The Zimbabwean market ended the week mixed last week with the industrial Index gaining 0.34% while the mining index fell 0.52%. Delta and Econet completely dominated activity last week and accounted for a combined total of 57% of turnover as foreigners dominated activity in the names. Penny stocks continued to dominate gains with the likes of General Beltings, Barclays and pioneer leading the market higher. There was some profit taking in Delta with the counter closing the week 3.23% lower while Econet gained 1.4%. OK Zimbabwe released full-year results which saw revenue increase 16.3% to $480m.

Egypt:

The market witnessed a panic last week lead by notable selling from local (institutions and retail) investors to close the lowest close since June 2012, leaving the EGX30 to end the week down 8.10%. The market continues to trade on weak volumes yet a slight improvement to recent average turnover.
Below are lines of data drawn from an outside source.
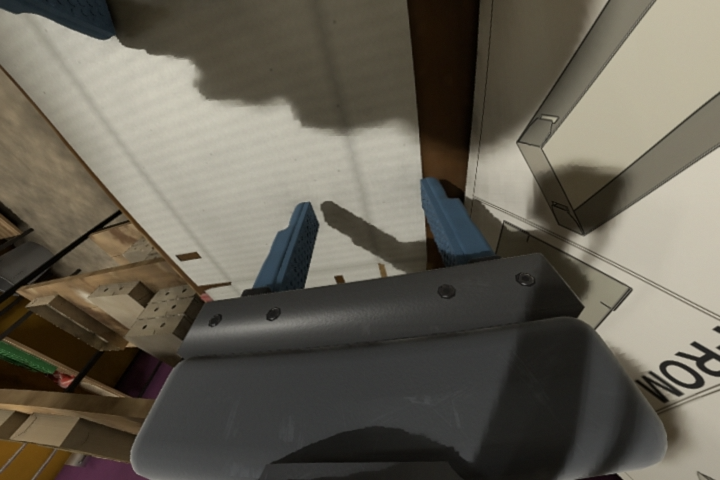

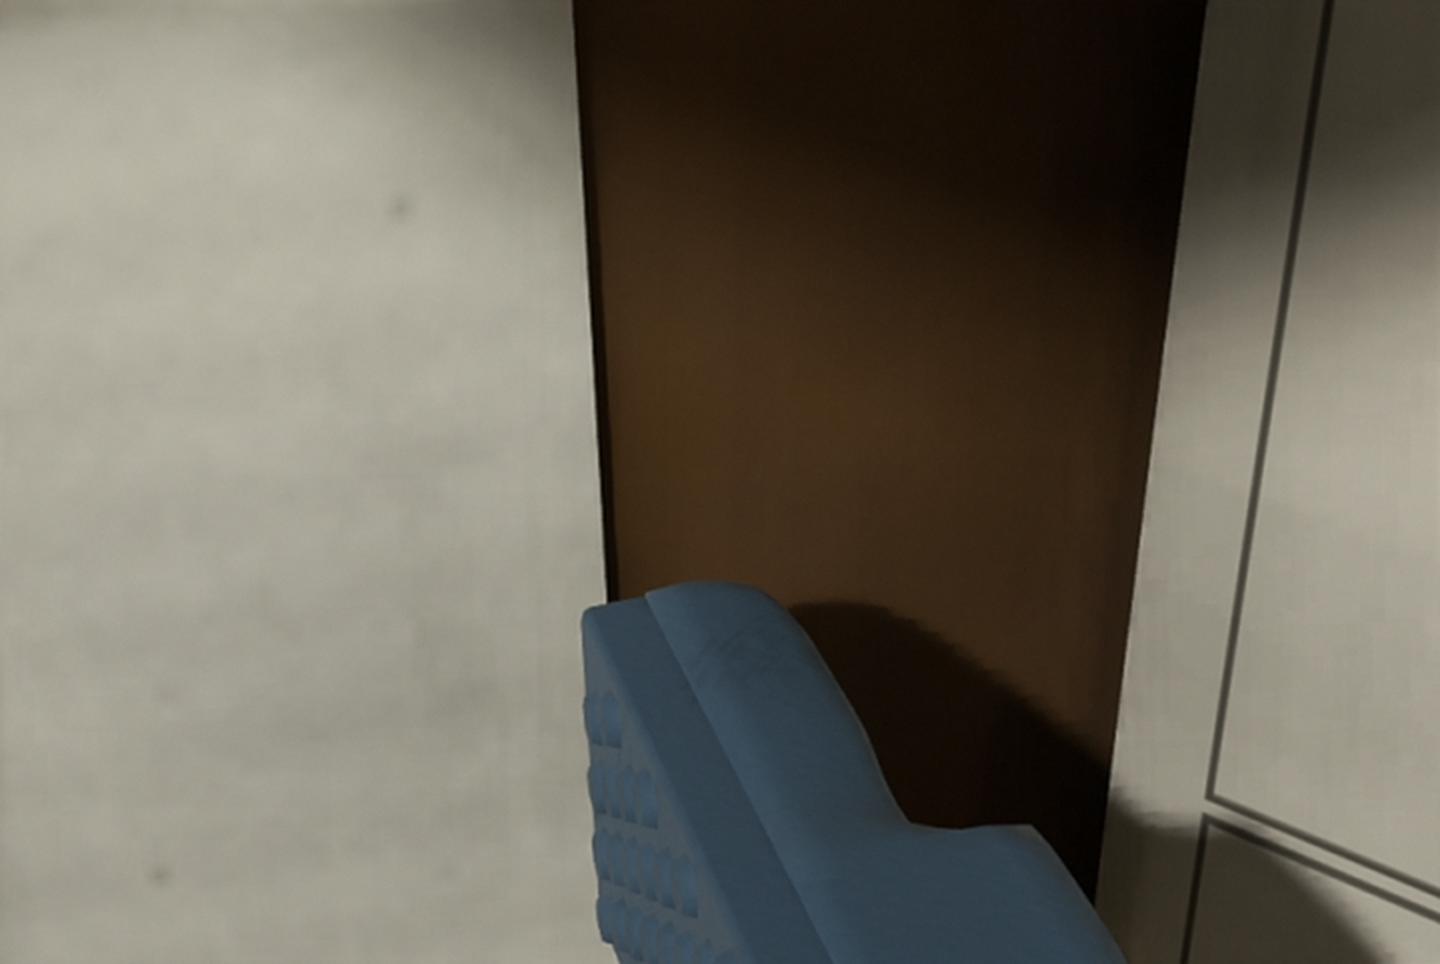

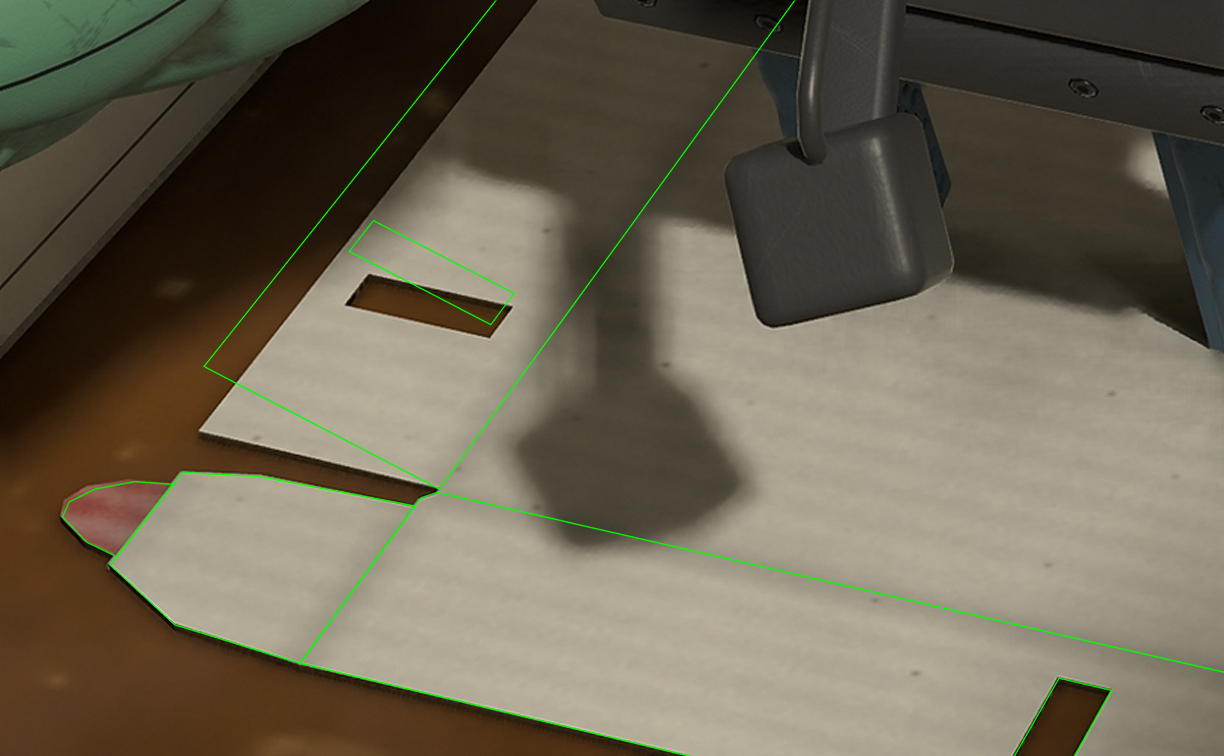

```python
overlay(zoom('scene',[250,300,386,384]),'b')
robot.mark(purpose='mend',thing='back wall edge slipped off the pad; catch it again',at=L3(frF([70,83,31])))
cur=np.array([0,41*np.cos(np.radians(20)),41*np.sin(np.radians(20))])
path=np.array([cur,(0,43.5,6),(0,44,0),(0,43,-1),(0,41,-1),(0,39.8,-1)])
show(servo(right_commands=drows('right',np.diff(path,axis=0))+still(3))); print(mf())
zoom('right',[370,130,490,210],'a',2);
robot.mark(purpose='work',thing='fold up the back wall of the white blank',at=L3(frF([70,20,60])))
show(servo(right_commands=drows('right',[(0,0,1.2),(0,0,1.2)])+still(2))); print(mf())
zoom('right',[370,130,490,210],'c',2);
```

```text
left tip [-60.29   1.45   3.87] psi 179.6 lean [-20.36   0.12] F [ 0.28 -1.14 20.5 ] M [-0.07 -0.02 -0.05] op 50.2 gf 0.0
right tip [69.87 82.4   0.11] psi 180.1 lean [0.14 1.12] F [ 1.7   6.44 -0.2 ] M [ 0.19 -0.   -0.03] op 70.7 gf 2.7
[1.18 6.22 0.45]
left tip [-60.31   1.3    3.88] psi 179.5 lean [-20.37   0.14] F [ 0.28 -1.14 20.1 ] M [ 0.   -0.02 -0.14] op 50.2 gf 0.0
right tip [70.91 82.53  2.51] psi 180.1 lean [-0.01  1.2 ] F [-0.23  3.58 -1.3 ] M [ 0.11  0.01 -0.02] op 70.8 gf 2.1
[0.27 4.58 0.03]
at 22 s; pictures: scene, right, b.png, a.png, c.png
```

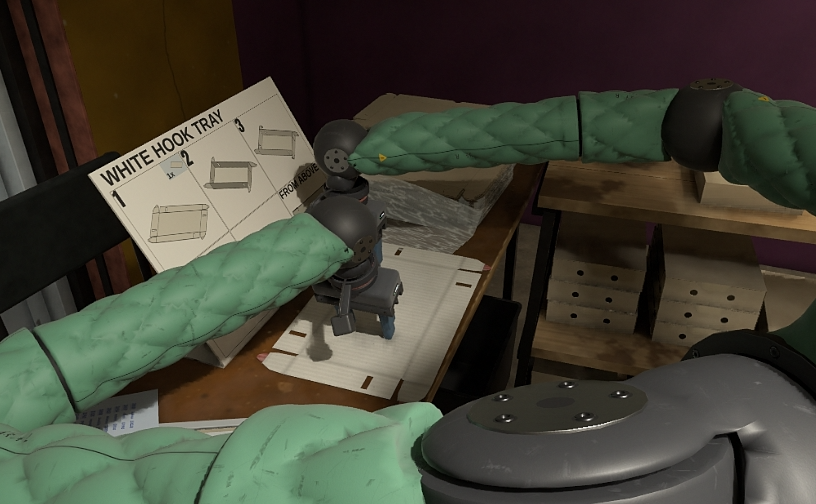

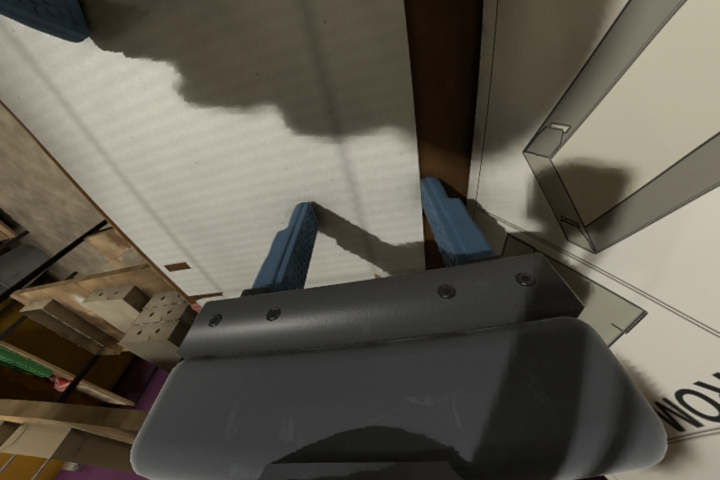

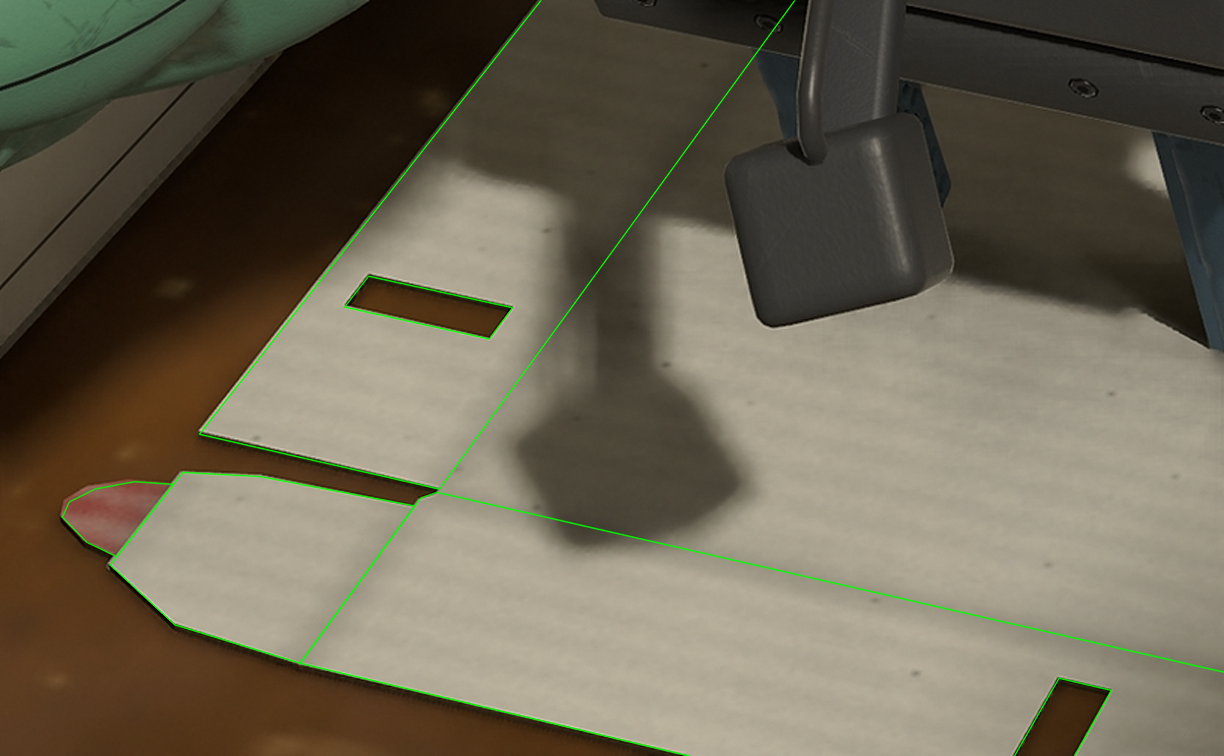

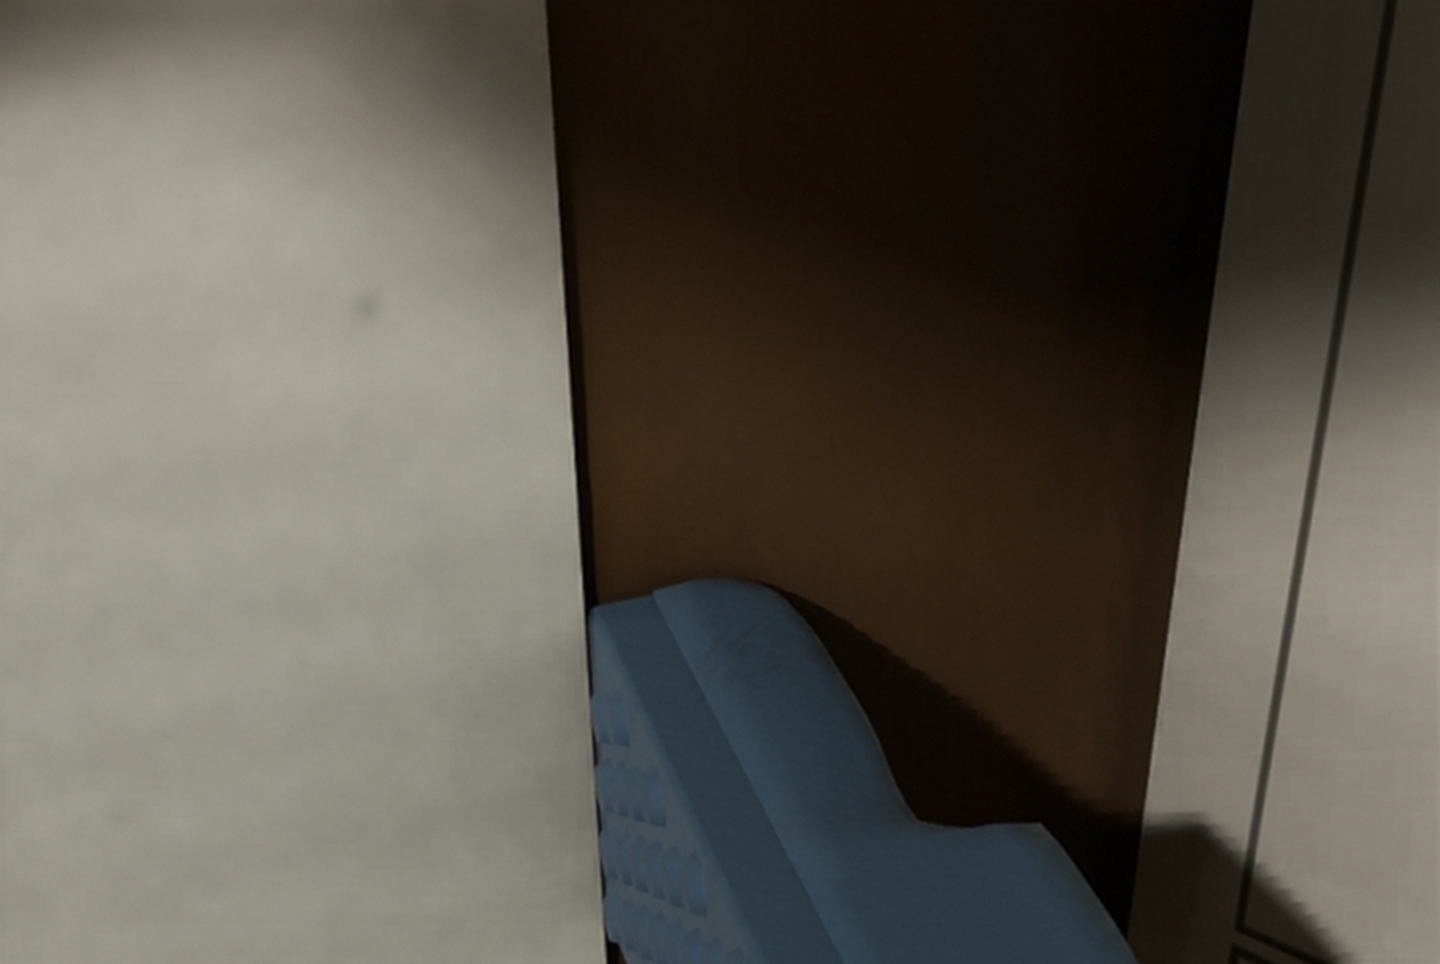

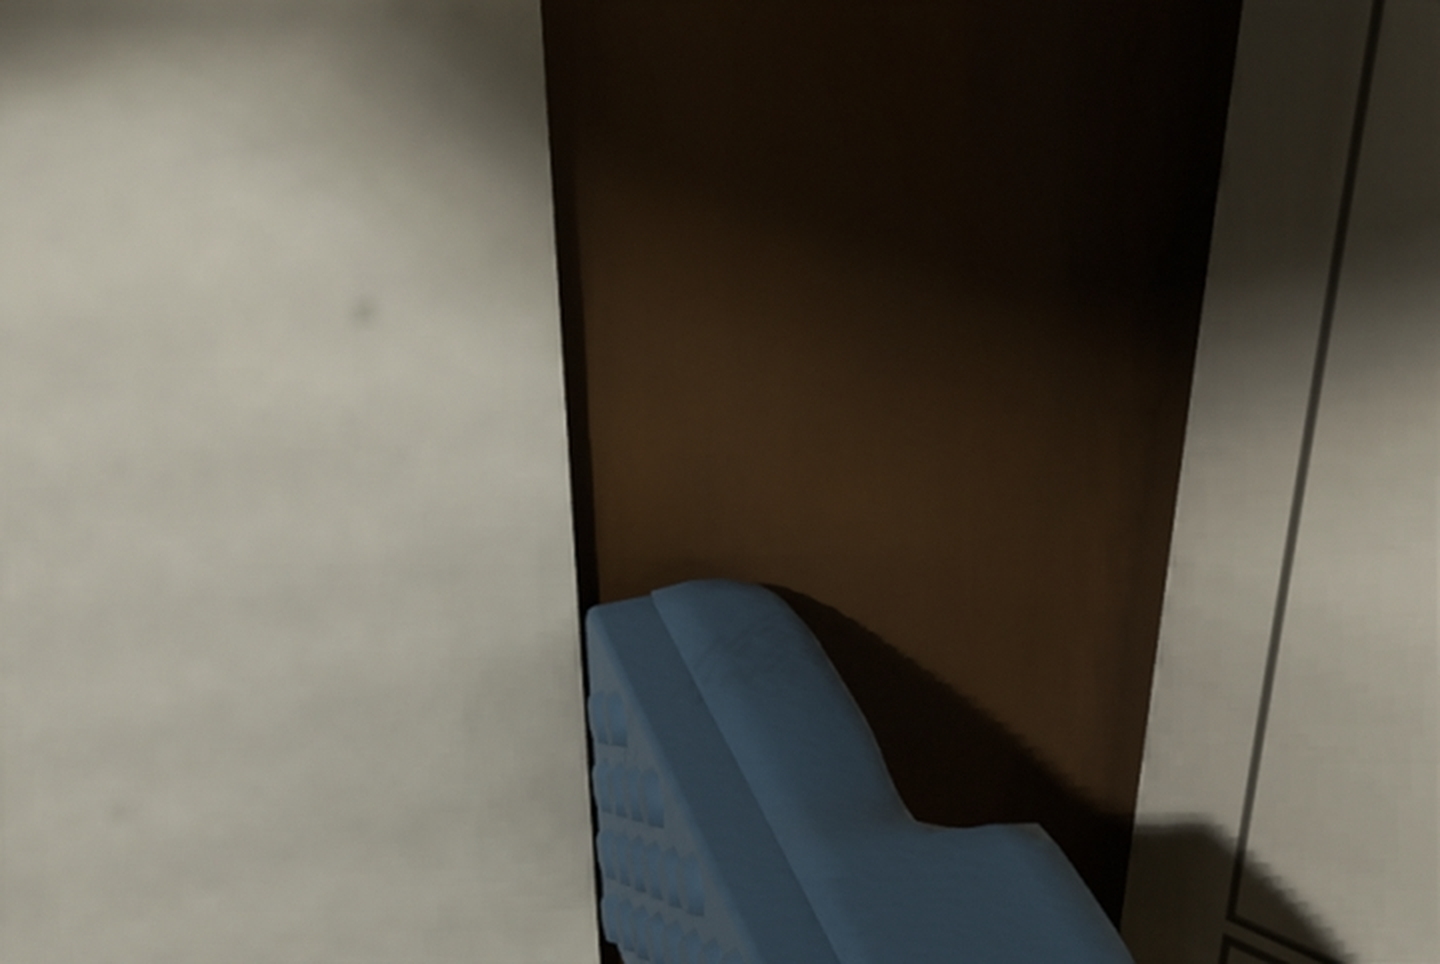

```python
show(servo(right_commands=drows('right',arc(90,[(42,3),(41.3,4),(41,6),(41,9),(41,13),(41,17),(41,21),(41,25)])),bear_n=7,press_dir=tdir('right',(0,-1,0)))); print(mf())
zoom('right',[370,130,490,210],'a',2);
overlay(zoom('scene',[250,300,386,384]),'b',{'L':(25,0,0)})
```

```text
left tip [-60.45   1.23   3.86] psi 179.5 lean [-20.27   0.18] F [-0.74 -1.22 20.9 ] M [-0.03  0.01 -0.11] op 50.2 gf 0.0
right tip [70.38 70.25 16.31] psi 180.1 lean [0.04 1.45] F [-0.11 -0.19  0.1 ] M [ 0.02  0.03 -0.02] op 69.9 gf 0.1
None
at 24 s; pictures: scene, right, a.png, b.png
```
The panic was triggered by the MSCI announcing that it “may be forced” to consider excluding Egypt from its emerging-market indexes “were the situation on the Egyptian foreign-exchange market to worsen and result in the inability of international investors to repatriate their funds”, adding to this growing fears regarding the political and economic instability in country with increasing calls for a massive protest on the 30th of June. The panic was led by local investor’s notable selling the market targeting all local blue-chips names such as ESRS, ETEL, HRHO and OCDI.

Nigeria:

The much anticipated profit taking in Lagos finally occurred last week after a rather stellar run with Banks (-7.23%) and consumers (-7.05%) put severe pressure on the market as the ASI closed the week -5.85% lower. The move lower was on very solid volume with Financials accounting for 46% of activity on the week. PZ Cussons (-15.06%), Guaranty Trust Bank (-11.67%) and Nigerian Breweries (-11.51%) were amongst the biggest losers for the week. From an activity point of view there was a massive cross in Dangote Cement last week Monday with 257m shares changing hands at a substantial discount to where the counter was trading on the market in a pre-arranged deal. It will be interesting to see if the sell-off continues this week, but one does however get the feeling that last week was a bit overdone and it would not be surprising to see some buying interesting coming in at these lower levels.

Kenya:

The Kenyan market extended its losses last week with the NSE 20 Index falling 3.1% as large caps came under increasing pressure while turnover fell 47% to $30.96m as foreign investor inflows fell 61.9%. Safcom was the most active counter in Nairobi, accounting for 19% of volume while the teleco closed the week 2.8% lower at KES 7.00. Banking stocks KNCB and EQBNK were the major drags on the market, falling 6.7% and 7.2% respectively while EABL also dragged the index lower, falling 8.1% to KES 340. BAT however managed to buck the trend and gain 5.7% to close at KES 577 on the back of foreign cross. Kenya Airways reported FY 2013 results which saw a loss of KES 7.9bn compared to a profit of KES 1.7bn a year earlier. The national treasury presented its budget last week and estimated that 2013 growth would be 5.8% and rising to over 7% in the medium term.

Mauritius:

The Mauritian market closed the week lower with the Semdex falling 0.50% to close at 1,926.17. MCB was the major drag on the index with the banking giant falling 3.1% to close at 189.00 closed flat at 1.04. Air Mauritius released FY 2013 results which saw a loss of EUR 2.5m and announced that management is confident that the national airline will return to profits in the next financial year.